If you would look at him while his actors were acting, he had kind of an ecstatic look on his face. He was thrilled that these actors were fulfilling his dreams. That was a childlike thing he brought, and it was infectious. It was without guile.
* * *
ALAN RUDOLPH (director): Jack Cashin, the sound man, somehow was associated with this organization called Synanon. They had this big building down in Santa Monica. The people there were all ex-junkies, gambling addicts, or whatever. Bob says, “That’s where we’ll get our extras.” He would never hire Hollywood extras. We sort of broke the mold on that. He wanted real people and he didn’t want to pay them extra rates. So he said to me, “You’ll go down there and you’ll convince the people at Synanon to be extras in the movie. We’ll give a ten-thousand-dollar donation or whatever to the organization and they’ll supply us with however many people we’ll need every day.”
So I went down there one night with Tommy Thompson and it really was like one of those homeless missions. Here are all these people, and I didn’t know what to say. We had to eat dinner with all these people—and I’ll never forget what they served there: white bread and brown gravy. I then said, “Here’s your chance to be all the things you know about—but for fun. The only addiction you’re gonna get is getting hooked on movies, being in movies, and you’ll have the best time.” Well, they just lapped it up. So throughout that movie all the extras, they’re all Synanon addicts—well, most of them, anyway. Real people with real stories to tell that were just fantastic, and Bob just loved it.
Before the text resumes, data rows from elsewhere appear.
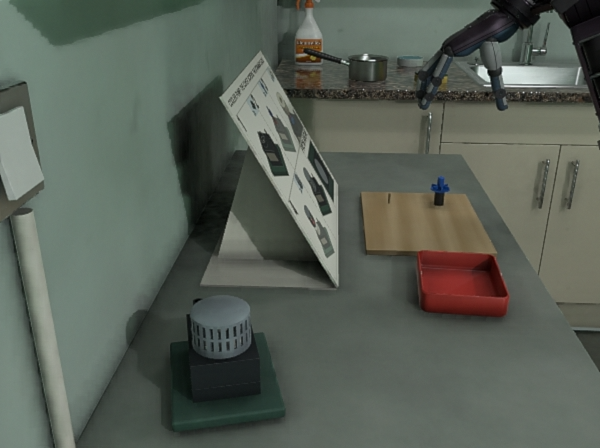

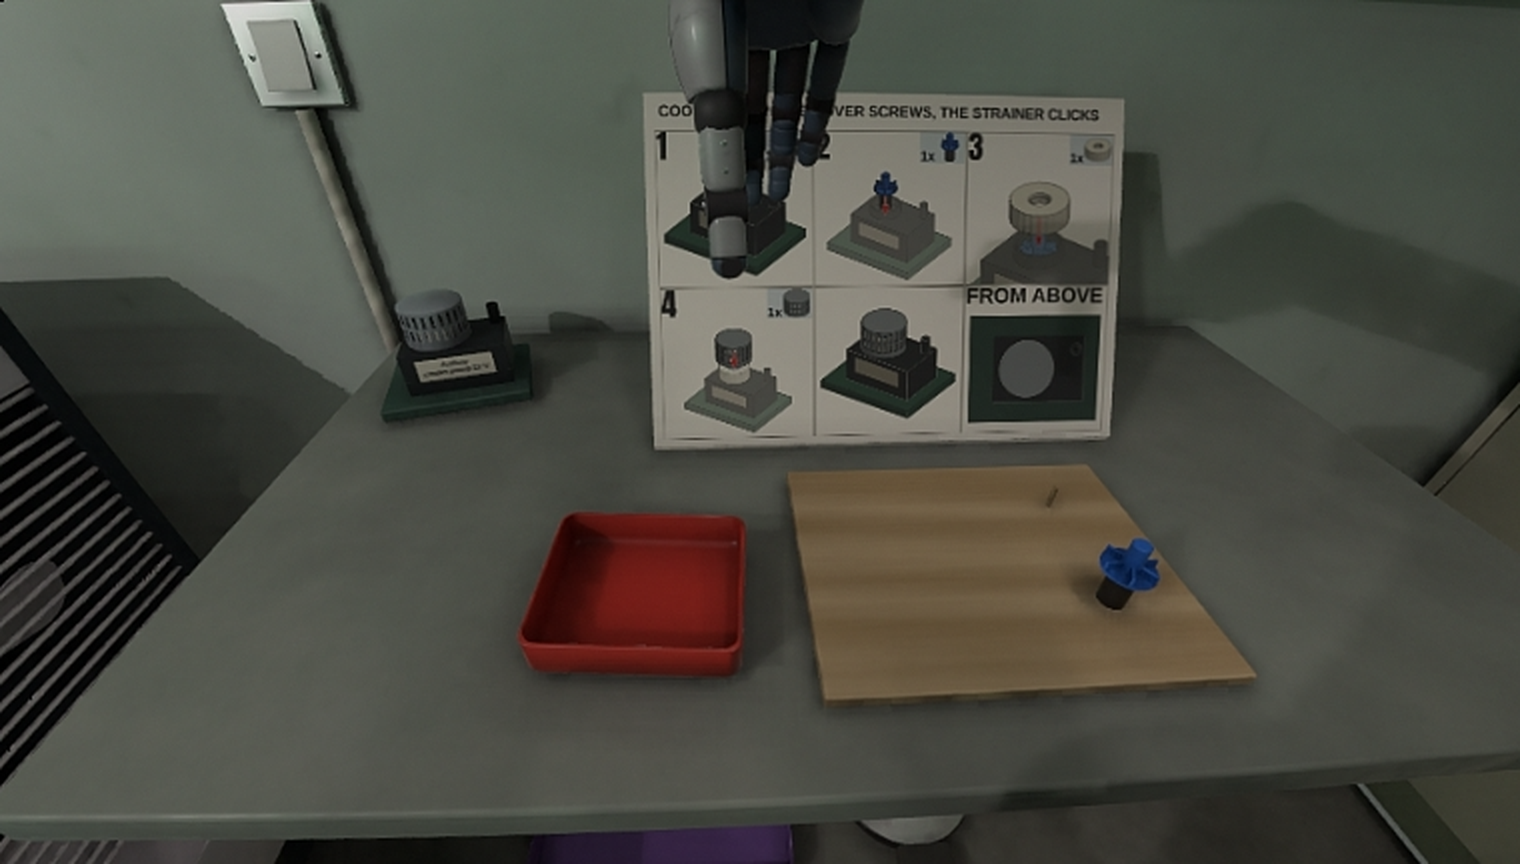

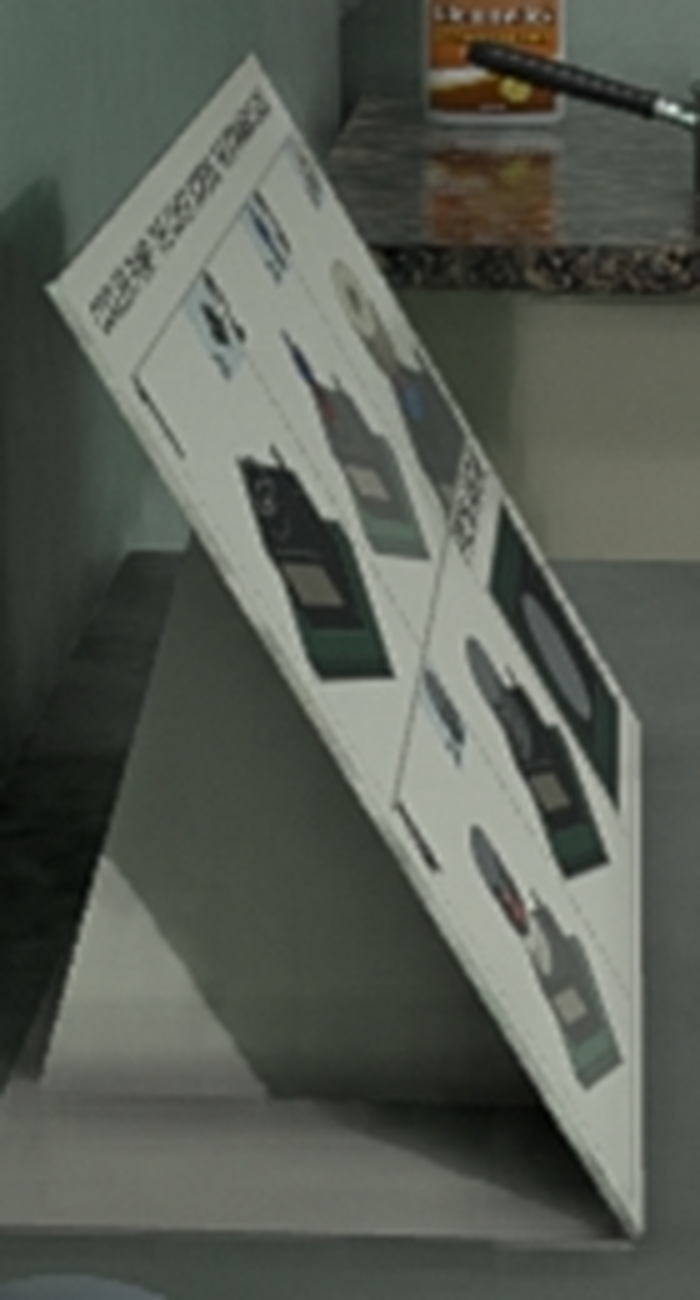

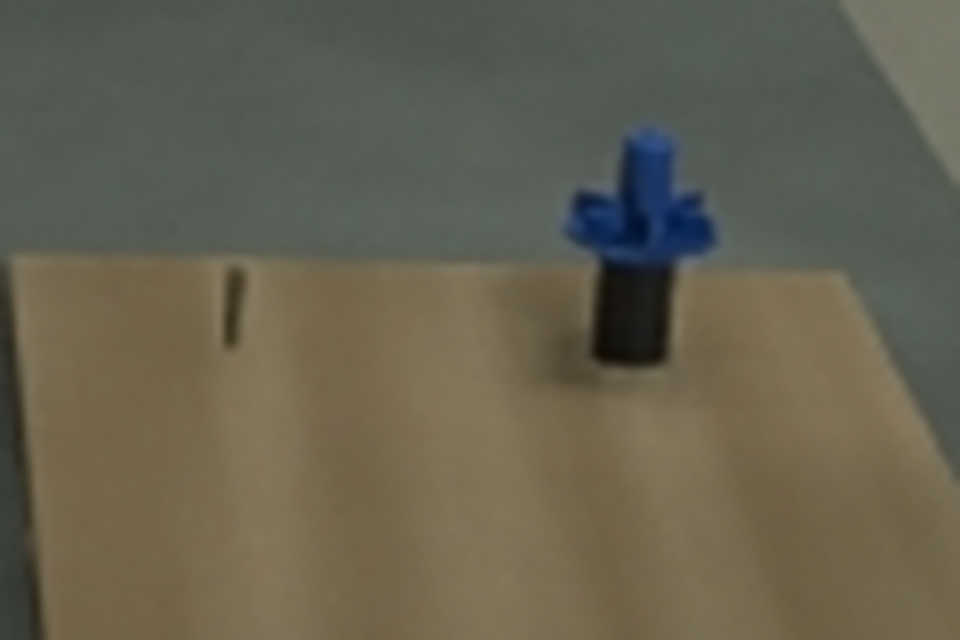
JOSEPH WALSH: He didn’t film the ending I wrote. In the beginning of this movie, Tommy Thompson, Bob’s longtime friend and assistant director, told me that Bob had this kind of strange idiosyncrasy. When his movies got close to the end he had a tendency to rush them to get them over. That’s what happened.
Dinner in Las Vegas in 1974: from left, Bob Eggenweiler, Kathryn, Bob, Leon Ericksen, Tommy Thompson, and Joey Walsh
They’re talking to each other at the end and Elliott finally says, “You’re going home? Oh yeah, where the fuck do you live?” I didn’t write that. I’m sitting there and thinking, “What happened to his character?” George Segal stares at him and gets up and says, “Charlie, I got to go,” and walks out. Cut.
Elliott bolts over to me and says, “I’m sorry. I don’t know where that came from.” George says, “Bob, this is it! You must end this movie right here. I never understood it until now!”
GEORGE SEGAL: That was the point. My character won, but there was no special feeling. Now he gets it.
JOSEPH WALSH: And Bob said, “You’re right. That’s the wrap.”
Not many movies pull the movie out from under you. Audiences didn’t know how to feel about it when they walked out of the theater. Columbia said we cost them ten million dollars right there. Later on, Steven [Spielberg] said to me, “I could have made millions of dollars with the movie.” Steven would have built the climax different than Bob built it. He said, “I would have built it up to the greatest orgasm in town. The foreplay would have been so unbelievable that when the orgasm came the audience would have been on the edge of its seat.” It would have been a totally different movie. Elliott apologizes to me every year for that.
HENRY GIBSON: Joey is still telling that story, seventy years later, about how Bob changed his ending. But see, there’s only one answer to that. “That isn’t what was filmed, Joey. I love you and I know all the processes you went through—selling it, rewriting it, hanging on to it. People wanted to rip it away from you. But that’s not what Bob made, okay?”